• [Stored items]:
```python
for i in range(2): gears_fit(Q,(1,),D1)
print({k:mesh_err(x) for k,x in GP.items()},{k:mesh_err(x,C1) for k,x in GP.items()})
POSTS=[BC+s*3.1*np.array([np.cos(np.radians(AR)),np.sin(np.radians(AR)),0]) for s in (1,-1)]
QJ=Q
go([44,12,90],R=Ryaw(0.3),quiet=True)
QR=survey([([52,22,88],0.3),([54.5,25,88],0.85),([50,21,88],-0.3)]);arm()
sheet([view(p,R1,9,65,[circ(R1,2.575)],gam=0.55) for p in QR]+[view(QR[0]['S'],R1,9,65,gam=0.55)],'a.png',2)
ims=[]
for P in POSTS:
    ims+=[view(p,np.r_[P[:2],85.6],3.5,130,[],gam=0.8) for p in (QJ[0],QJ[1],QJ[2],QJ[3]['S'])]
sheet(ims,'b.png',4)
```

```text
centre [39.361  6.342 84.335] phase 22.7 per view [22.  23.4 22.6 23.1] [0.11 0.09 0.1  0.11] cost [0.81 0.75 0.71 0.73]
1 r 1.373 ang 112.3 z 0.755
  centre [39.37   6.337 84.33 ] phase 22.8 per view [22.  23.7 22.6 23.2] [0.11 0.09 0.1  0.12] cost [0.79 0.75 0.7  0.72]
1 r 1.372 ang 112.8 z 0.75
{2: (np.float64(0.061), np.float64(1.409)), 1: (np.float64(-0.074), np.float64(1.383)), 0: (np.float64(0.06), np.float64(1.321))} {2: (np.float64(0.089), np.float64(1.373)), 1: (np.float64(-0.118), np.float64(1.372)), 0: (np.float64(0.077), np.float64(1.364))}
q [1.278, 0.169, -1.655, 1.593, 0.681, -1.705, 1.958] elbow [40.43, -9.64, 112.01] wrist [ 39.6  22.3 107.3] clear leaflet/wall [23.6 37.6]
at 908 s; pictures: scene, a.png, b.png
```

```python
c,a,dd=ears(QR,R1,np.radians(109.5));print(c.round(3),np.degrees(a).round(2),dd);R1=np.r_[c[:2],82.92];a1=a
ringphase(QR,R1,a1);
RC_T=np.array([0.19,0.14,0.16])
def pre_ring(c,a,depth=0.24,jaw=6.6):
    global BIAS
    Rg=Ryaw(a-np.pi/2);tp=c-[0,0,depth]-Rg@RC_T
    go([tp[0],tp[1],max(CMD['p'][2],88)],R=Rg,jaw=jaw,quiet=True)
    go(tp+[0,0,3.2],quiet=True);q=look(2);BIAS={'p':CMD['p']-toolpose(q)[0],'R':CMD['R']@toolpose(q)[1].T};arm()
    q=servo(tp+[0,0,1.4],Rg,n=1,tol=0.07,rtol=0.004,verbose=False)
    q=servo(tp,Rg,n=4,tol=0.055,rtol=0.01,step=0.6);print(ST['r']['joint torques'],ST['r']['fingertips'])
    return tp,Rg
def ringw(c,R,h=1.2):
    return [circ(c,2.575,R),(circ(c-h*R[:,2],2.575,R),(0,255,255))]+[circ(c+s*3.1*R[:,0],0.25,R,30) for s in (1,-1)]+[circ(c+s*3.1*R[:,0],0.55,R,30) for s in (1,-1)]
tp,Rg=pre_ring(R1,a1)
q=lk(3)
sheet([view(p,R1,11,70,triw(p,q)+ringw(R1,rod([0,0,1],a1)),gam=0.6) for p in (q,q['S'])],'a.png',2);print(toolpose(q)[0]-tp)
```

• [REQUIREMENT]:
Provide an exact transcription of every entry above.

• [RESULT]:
```python
for i in range(2): gears_fit(Q,(1,),D1)
print({k:mesh_err(x) for k,x in GP.items()},{k:mesh_err(x,C1) for k,x in GP.items()})
POSTS=[BC+s*3.1*np.array([np.cos(np.radians(AR)),np.sin(np.radians(AR)),0]) for s in (1,-1)]
QJ=Q
go([44,12,90],R=Ryaw(0.3),quiet=True)
QR=survey([([52,22,88],0.3),([54.5,25,88],0.85),([50,21,88],-0.3)]);arm()
sheet([view(p,R1,9,65,[circ(R1,2.575)],gam=0.55) for p in QR]+[view(QR[0]['S'],R1,9,65,gam=0.55)],'a.png',2)
ims=[]
for P in POSTS:
    ims+=[view(p,np.r_[P[:2],85.6],3.5,130,[],gam=0.8) for p in (QJ[0],QJ[1],QJ[2],QJ[3]['S'])]
sheet(ims,'b.png',4)
```

```text
centre [39.361  6.342 84.335] phase 22.7 per view [22.  23.4 22.6 23.1] [0.11 0.09 0.1  0.11] cost [0.81 0.75 0.71 0.73]
1 r 1.373 ang 112.3 z 0.755
  centre [39.37   6.337 84.33 ] phase 22.8 per view [22.  23.7 22.6 23.2] [0.11 0.09 0.1  0.12] cost [0.79 0.75 0.7  0.72]
1 r 1.372 ang 112.8 z 0.75
{2: (np.float64(0.061), np.float64(1.409)), 1: (np.float64(-0.074), np.float64(1.383)), 0: (np.float64(0.06), np.float64(1.321))} {2: (np.float64(0.089), np.float64(1.373)), 1: (np.float64(-0.118), np.float64(1.372)), 0: (np.float64(0.077), np.float64(1.364))}
q [1.278, 0.169, -1.655, 1.593, 0.681, -1.705, 1.958] elbow [40.43, -9.64, 112.01] wrist [ 39.6  22.3 107.3] clear leaflet/wall [23.6 37.6]
at 908 s; pictures: scene, a.png, b.png
```

```python
c,a,dd=ears(QR,R1,np.radians(109.5));print(c.round(3),np.degrees(a).round(2),dd);R1=np.r_[c[:2],82.92];a1=a
ringphase(QR,R1,a1);
RC_T=np.array([0.19,0.14,0.16])
def pre_ring(c,a,depth=0.24,jaw=6.6):
    global BIAS
    Rg=Ryaw(a-np.pi/2);tp=c-[0,0,depth]-Rg@RC_T
    go([tp[0],tp[1],max(CMD['p'][2],88)],R=Rg,jaw=jaw,quiet=True)
    go(tp+[0,0,3.2],quiet=True);q=look(2);BIAS={'p':CMD['p']-toolpose(q)[0],'R':CMD['R']@toolpose(q)[1].T};arm()
    q=servo(tp+[0,0,1.4],Rg,n=1,tol=0.07,rtol=0.004,verbose=False)
    q=servo(tp,Rg,n=4,tol=0.055,rtol=0.01,step=0.6);print(ST['r']['joint torques'],ST['r']['fingertips'])
    return tp,Rg
def ringw(c,R,h=1.2):
    return [circ(c,2.575,R),(circ(c-h*R[:,2],2.575,R),(0,255,255))]+[circ(c+s*3.1*R[:,0],0.25,R,30) for s in (1,-1)]+[circ(c+s*3.1*R[:,0],0.55,R,30) for s in (1,-1)]
tp,Rg=pre_ring(R1,a1)
q=lk(3)
sheet([view(p,R1,11,70,triw(p,q)+ringw(R1,rod([0,0,1],a1)),gam=0.6) for p in (q,q['S'])],'a.png',2);print(toolpose(q)[0]-tp)
```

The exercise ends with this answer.